What would inhibit an airline from growing in 2023? A lack of pilots? A lack of airplanes? Perhaps poor infrastructure? For United Airlines CEO Scott Kirby, the biggest indicator is not even what might be coming, but how airlines are performing now when irregular operations inevitably take place. Specifically, Kirby points to the poor performance of Southwest Airlines and Frontier Airlines, United’s two largest competitors in Denver, to argue that it is “blindingly obvious” that their growth plans are not achievable.
United Airlines CEO Uses Southwest And Frontier To Make Point That Airlines Cannot Possibly Grow As Promised in 2023
I’ve been mulling over the United Airlines’ investor conference yesterday and continue to be drawn to United CEO Scott Kirby’s insistence that capacity growth is unrealistic for most U.S. carriers in 2023. He asserts that other airlines are fooling themselves when promising growth this year.
Here’s what Kirby said in full context, in response to a question about whether airlines would face more regulatory scrutiny if they scaled up flight schedules but experienced horrible operational performance.
Well, I think what it’s going to lead to one way or another is less capacity. You just — it’s not mathematically possible for all the airlines to achieve their aspirations. And now, I’ll just give you the data. I’m not trying to pick on these two airlines. But, like this seems so blindingly obvious to me. And we talked about it a year ago, we were right all this year with capacity coming in 7 points lower, and I feel even more confident that we’re right today. And the data I’ll give you is snowstorm started — pretty big snowstorm started in Denver yesterday afternoon and it continued through this morning, 11 inches of snow. So, that’s a tough operating environment. There are 3 large airlines — there’s three airlines, so two in addition to United have big operations there.
While Kirby does not name the airlines, he’s talking about Frontier Airlines and Southwest Airlines, which both have a large presence at Denver International Airport, often referred to as United’s most profitable hub. Kirby goes on to distinguish United from Frontier and Southwest, particularly in terms of completion factor, meaning the percentage of scheduled flights that are completed.
Yesterday in Denver and our mainline, we had a 100% completion factor, so no cancellation. One airline canceled 12% of their flights, the other one canceled 27% of their flights. Starting off today, we’ve canceled a little less than 1%. Each of them have canceled 33% of their flights, like this isn’t new. And there’s like a dozen of the Wall Street analysts that breathlessly publish a weekly report on industry scheduled capacity. You guys are looking at the wrong data. If you want a forward indicator of what’s going to happen with capacity, you should watch completion factor.
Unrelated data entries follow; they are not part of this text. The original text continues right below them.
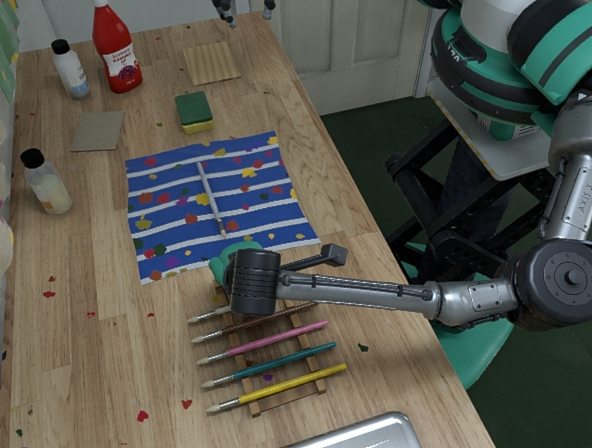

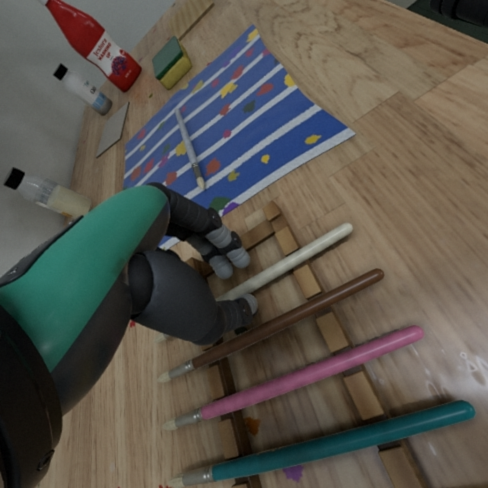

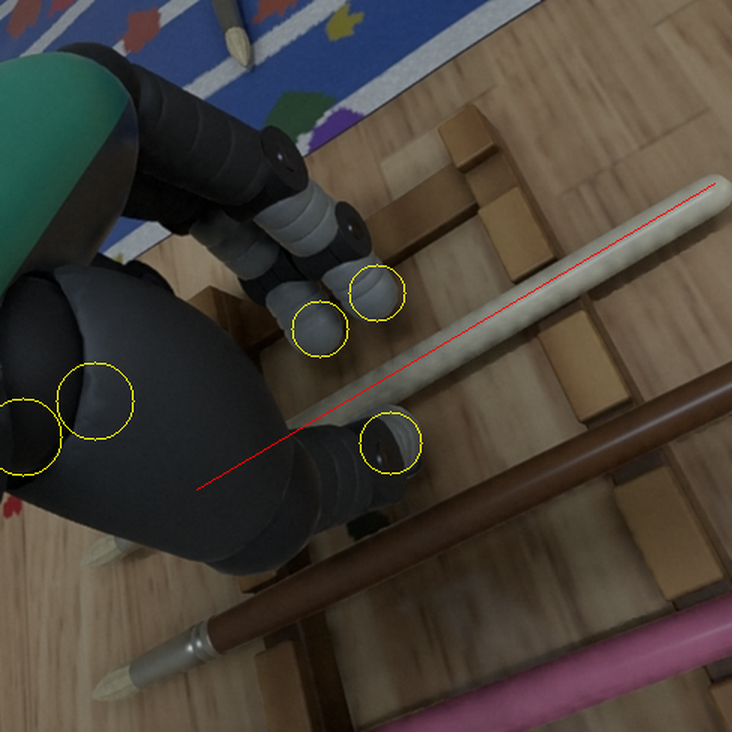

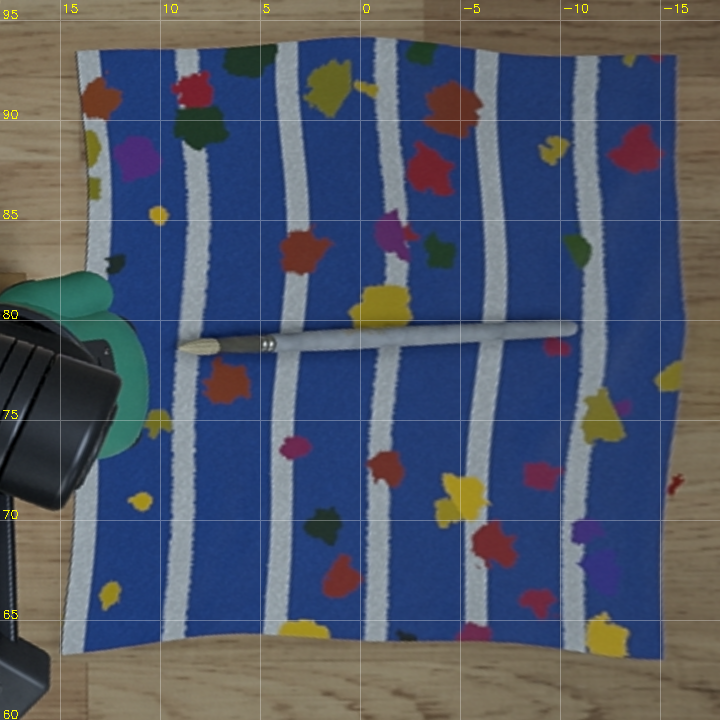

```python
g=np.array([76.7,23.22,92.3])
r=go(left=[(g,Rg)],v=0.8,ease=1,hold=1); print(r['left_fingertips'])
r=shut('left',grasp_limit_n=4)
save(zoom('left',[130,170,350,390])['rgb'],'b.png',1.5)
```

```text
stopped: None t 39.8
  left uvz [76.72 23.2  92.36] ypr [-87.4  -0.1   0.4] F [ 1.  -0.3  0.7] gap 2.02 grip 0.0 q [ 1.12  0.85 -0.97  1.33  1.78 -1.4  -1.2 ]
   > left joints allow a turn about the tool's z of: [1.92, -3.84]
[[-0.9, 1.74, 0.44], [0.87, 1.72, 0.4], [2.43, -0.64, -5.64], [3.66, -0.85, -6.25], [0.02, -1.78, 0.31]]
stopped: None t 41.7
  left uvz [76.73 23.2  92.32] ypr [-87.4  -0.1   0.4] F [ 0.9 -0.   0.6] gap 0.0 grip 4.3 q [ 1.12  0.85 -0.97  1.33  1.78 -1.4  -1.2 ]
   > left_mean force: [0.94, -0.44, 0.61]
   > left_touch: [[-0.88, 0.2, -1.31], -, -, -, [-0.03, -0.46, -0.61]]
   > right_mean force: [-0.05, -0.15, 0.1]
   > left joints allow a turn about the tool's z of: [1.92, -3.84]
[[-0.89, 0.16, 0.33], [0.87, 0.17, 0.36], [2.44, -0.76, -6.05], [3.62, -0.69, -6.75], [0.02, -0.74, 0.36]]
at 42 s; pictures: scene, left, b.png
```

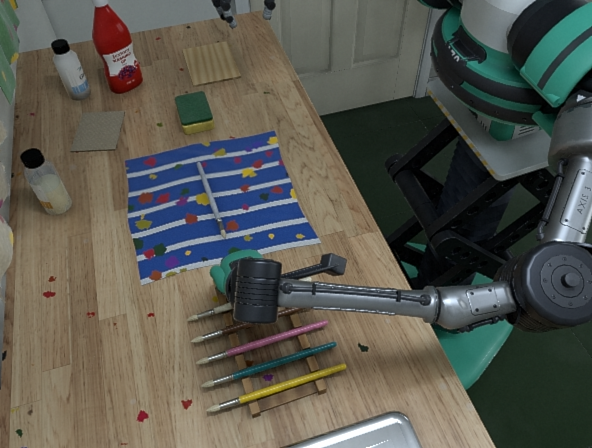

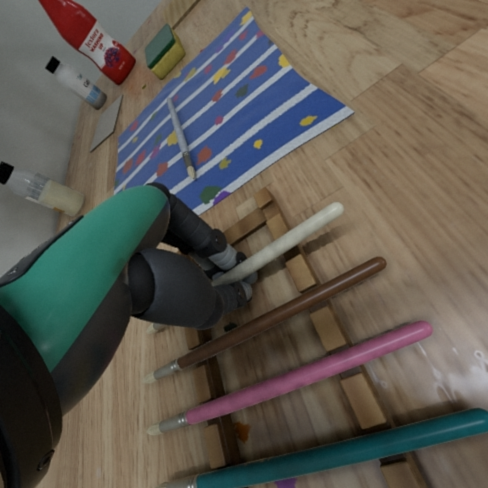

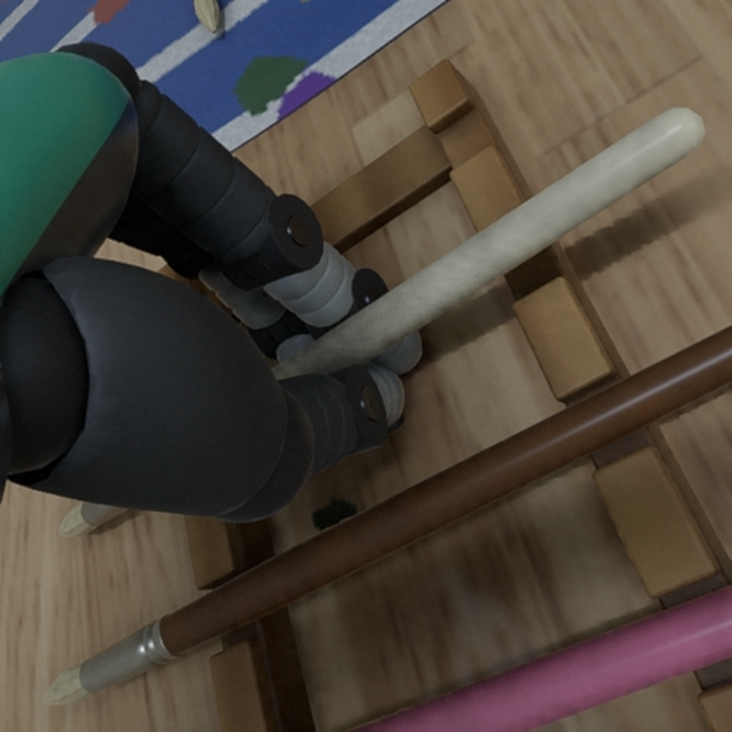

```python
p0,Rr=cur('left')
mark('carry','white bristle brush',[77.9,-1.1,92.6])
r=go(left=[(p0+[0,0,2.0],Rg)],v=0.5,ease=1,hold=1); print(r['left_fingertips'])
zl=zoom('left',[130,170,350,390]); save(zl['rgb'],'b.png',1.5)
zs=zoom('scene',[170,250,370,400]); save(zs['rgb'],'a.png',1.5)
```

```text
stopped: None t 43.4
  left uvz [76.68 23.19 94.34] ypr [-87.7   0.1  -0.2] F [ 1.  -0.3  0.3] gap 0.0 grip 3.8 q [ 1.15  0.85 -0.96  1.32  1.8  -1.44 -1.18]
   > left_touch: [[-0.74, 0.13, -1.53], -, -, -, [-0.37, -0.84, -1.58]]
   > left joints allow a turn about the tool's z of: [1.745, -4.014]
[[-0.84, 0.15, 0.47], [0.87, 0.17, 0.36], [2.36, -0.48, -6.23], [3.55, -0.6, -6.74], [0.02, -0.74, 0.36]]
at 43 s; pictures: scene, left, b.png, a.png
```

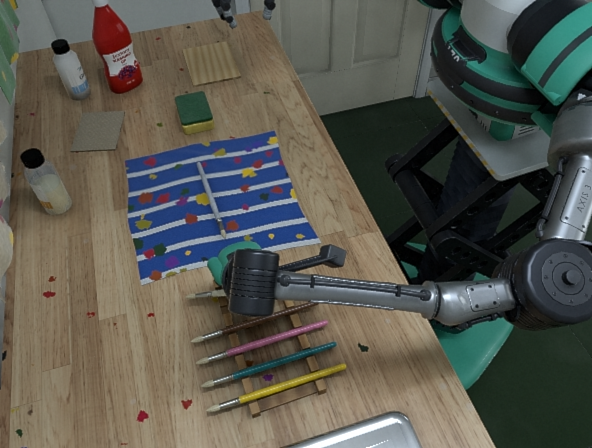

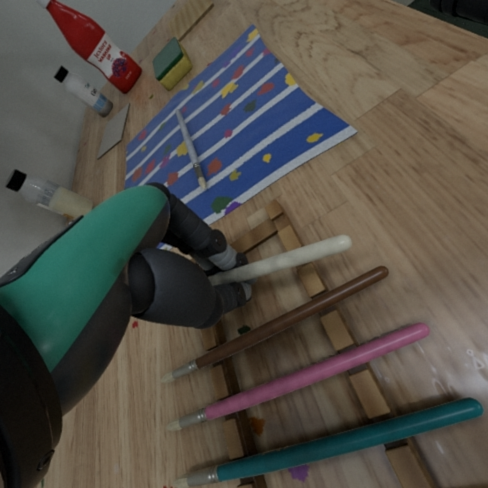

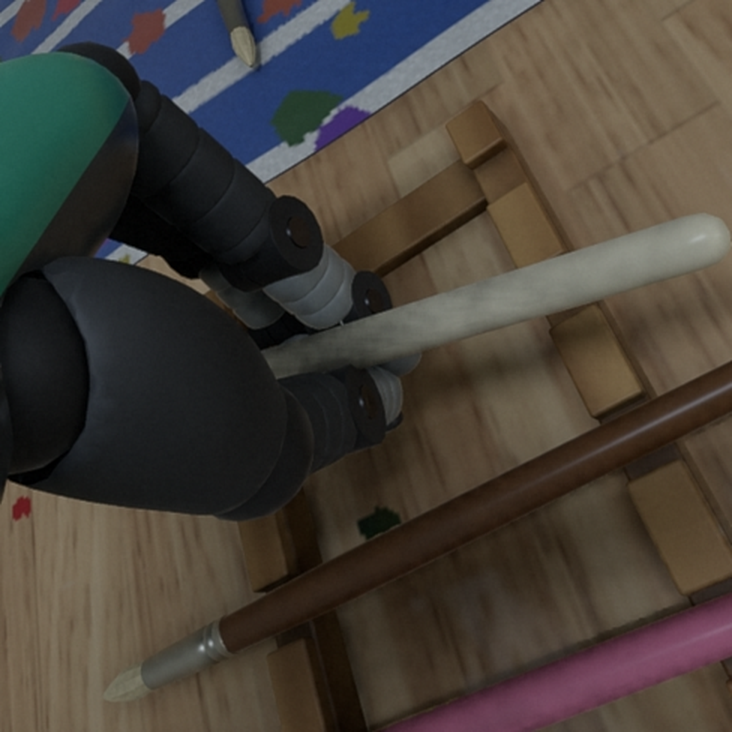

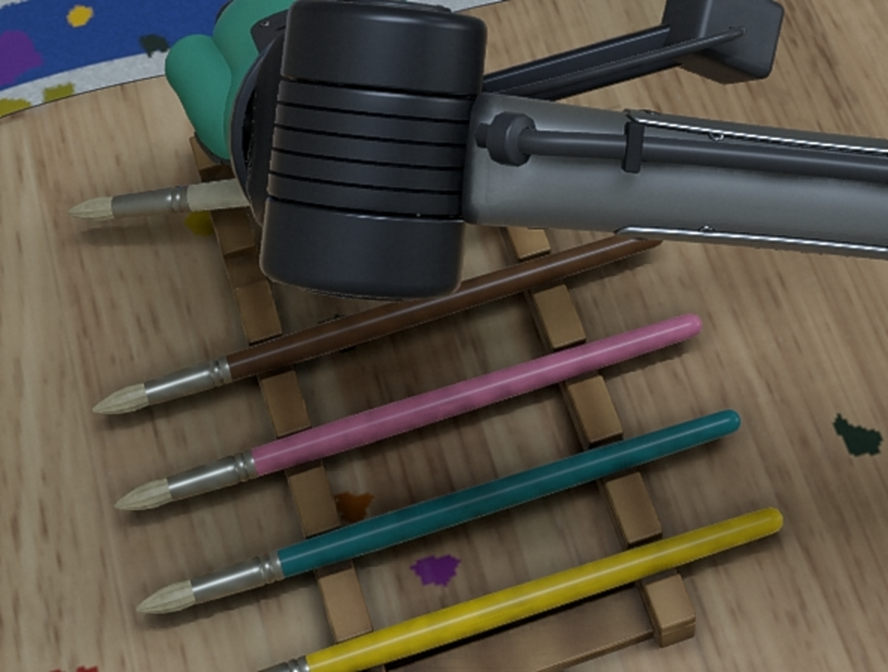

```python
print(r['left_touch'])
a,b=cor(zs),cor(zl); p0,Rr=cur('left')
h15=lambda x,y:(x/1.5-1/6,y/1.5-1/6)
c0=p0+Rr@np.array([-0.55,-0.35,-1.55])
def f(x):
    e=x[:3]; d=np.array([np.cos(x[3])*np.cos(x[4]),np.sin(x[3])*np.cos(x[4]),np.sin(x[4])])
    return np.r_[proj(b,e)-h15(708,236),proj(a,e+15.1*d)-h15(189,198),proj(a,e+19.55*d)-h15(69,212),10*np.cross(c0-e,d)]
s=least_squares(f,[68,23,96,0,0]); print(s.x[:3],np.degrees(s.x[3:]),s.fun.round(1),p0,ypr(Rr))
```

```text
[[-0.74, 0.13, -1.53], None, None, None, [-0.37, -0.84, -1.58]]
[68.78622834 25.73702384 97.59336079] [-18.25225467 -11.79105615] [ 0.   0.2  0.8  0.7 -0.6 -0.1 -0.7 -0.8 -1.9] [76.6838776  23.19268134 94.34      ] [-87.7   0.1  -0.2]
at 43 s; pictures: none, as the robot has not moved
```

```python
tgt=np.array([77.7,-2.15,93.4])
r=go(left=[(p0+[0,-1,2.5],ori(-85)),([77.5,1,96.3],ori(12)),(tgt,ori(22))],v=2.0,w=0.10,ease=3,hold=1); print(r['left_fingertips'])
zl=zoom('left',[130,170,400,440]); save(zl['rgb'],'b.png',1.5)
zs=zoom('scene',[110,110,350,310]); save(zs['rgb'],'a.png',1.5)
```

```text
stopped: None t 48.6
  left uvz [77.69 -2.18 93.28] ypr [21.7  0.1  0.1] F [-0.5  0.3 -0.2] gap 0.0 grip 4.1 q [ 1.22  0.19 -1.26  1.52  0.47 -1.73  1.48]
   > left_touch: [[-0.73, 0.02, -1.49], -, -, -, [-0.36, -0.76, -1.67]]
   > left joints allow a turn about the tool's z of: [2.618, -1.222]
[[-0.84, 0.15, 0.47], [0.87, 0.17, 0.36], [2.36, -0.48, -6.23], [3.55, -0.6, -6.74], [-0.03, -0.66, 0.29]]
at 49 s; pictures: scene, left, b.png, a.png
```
One of you should start looking at completion factor because airlines that are running like that, it means they can’t fly their schedule, and they’re going to have to adjust one way or another. That’s my thesis. That’s what happened last year, is what I think is going to happen next year. And all of the structural issues are multiyear — I mean all of them are three years at best to address. And you put all of them together, this is a long-term structural issue.
And I think, it challenges us too, but we just did more to invest for that future, saw it coming earlier than others and are better prepared to deal with it than everyone else. But it does challenge us too. But really like don’t take my word for it, don’t take the others’ word for it, just watch the data. That’s what’s happening with completion factors, and that’s going to tell you whether we’re right again this year or everyone else is right when they say they’re going to achieve their aspirations.
United’s growth has not matched earlier targets because it has built in more slack into the system. Kirby asserts that Frontier and Southwest still have not done so, meaning there is little room for error. So when bad weather hits, the weather itself may be the catalyst, but the ultimate cause of the flight cancellations is simply a lack of resources (mostly human, but technological as well) that can deal with such disruptions.
This is a very interesting theory to me, seems to make sense and one that I will be watching closely in the days and weeks ahead.
CONCLUSION
How is it that one storm can have such a dramatically different impact on carriers operating from the same airport with identical (or similar) aircraft types? Kirby says this problem essentially illuminates why other airlines will not grow in 2023. I think he’s right.